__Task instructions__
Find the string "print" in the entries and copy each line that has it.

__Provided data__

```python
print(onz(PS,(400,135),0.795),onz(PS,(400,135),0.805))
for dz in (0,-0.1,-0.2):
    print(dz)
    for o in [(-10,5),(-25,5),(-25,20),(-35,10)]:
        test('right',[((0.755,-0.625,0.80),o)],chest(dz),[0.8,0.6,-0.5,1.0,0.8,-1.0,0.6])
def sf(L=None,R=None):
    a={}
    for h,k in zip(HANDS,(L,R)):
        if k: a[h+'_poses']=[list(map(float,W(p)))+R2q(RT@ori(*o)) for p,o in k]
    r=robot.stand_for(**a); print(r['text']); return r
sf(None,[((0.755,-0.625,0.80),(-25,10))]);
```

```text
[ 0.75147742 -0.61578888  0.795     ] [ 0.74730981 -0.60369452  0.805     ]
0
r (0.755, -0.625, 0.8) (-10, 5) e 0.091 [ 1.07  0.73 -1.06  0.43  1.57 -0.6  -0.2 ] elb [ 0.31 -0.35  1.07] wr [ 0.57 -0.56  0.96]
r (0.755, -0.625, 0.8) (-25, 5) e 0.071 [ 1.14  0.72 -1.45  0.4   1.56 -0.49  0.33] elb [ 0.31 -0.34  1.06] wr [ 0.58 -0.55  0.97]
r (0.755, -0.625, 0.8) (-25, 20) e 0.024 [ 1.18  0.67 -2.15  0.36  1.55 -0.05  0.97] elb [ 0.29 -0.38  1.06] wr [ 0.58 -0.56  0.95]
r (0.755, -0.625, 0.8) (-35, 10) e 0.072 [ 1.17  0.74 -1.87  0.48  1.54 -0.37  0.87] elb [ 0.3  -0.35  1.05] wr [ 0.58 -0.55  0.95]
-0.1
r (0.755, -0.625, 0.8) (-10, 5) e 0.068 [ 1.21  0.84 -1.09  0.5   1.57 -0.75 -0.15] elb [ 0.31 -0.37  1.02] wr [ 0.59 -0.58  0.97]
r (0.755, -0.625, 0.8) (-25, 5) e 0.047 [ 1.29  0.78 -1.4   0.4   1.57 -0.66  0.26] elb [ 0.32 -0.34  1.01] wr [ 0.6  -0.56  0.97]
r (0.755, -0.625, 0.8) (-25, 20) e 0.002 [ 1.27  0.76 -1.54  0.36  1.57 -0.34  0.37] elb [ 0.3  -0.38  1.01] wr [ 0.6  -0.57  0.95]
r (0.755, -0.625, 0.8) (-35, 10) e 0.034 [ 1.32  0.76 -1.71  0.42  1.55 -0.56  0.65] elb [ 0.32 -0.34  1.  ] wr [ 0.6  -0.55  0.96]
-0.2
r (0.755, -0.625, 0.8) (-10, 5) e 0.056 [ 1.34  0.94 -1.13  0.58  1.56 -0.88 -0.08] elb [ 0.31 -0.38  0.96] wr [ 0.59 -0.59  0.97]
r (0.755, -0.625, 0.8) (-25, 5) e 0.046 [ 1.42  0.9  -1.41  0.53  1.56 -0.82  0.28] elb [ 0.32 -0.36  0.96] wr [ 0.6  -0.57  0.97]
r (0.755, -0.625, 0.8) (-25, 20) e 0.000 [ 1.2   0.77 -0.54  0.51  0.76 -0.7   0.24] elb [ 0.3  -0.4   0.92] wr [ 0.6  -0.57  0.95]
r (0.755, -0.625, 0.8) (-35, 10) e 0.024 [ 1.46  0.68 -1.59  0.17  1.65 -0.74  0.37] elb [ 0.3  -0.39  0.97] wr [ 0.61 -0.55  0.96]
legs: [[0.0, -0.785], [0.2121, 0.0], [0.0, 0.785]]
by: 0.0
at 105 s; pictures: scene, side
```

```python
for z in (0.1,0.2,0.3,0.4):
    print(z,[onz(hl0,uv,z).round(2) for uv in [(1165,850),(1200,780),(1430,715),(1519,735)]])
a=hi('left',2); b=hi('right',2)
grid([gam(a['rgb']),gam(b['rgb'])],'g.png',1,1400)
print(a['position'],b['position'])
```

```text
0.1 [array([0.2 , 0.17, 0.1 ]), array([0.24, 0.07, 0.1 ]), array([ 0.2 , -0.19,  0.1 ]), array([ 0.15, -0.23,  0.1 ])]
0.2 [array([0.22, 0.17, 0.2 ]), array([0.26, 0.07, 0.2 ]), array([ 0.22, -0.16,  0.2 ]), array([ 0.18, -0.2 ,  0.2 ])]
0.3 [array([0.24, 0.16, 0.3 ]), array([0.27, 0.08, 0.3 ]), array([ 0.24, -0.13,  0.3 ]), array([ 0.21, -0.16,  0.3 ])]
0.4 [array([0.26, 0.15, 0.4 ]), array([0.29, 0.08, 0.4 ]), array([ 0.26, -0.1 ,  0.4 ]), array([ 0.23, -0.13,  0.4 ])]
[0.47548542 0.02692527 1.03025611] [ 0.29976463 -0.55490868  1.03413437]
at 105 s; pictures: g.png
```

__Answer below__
print(onz(PS,(400,135),0.795),onz(PS,(400,135),0.805))
    print(dz)
    r=robot.stand_for(**a); print(r['text']); return r
    print(z,[onz(hl0,uv,z).round(2) for uv in [(1165,850),(1200,780),(1430,715),(1519,735)]])
print(a['position'],b['position'])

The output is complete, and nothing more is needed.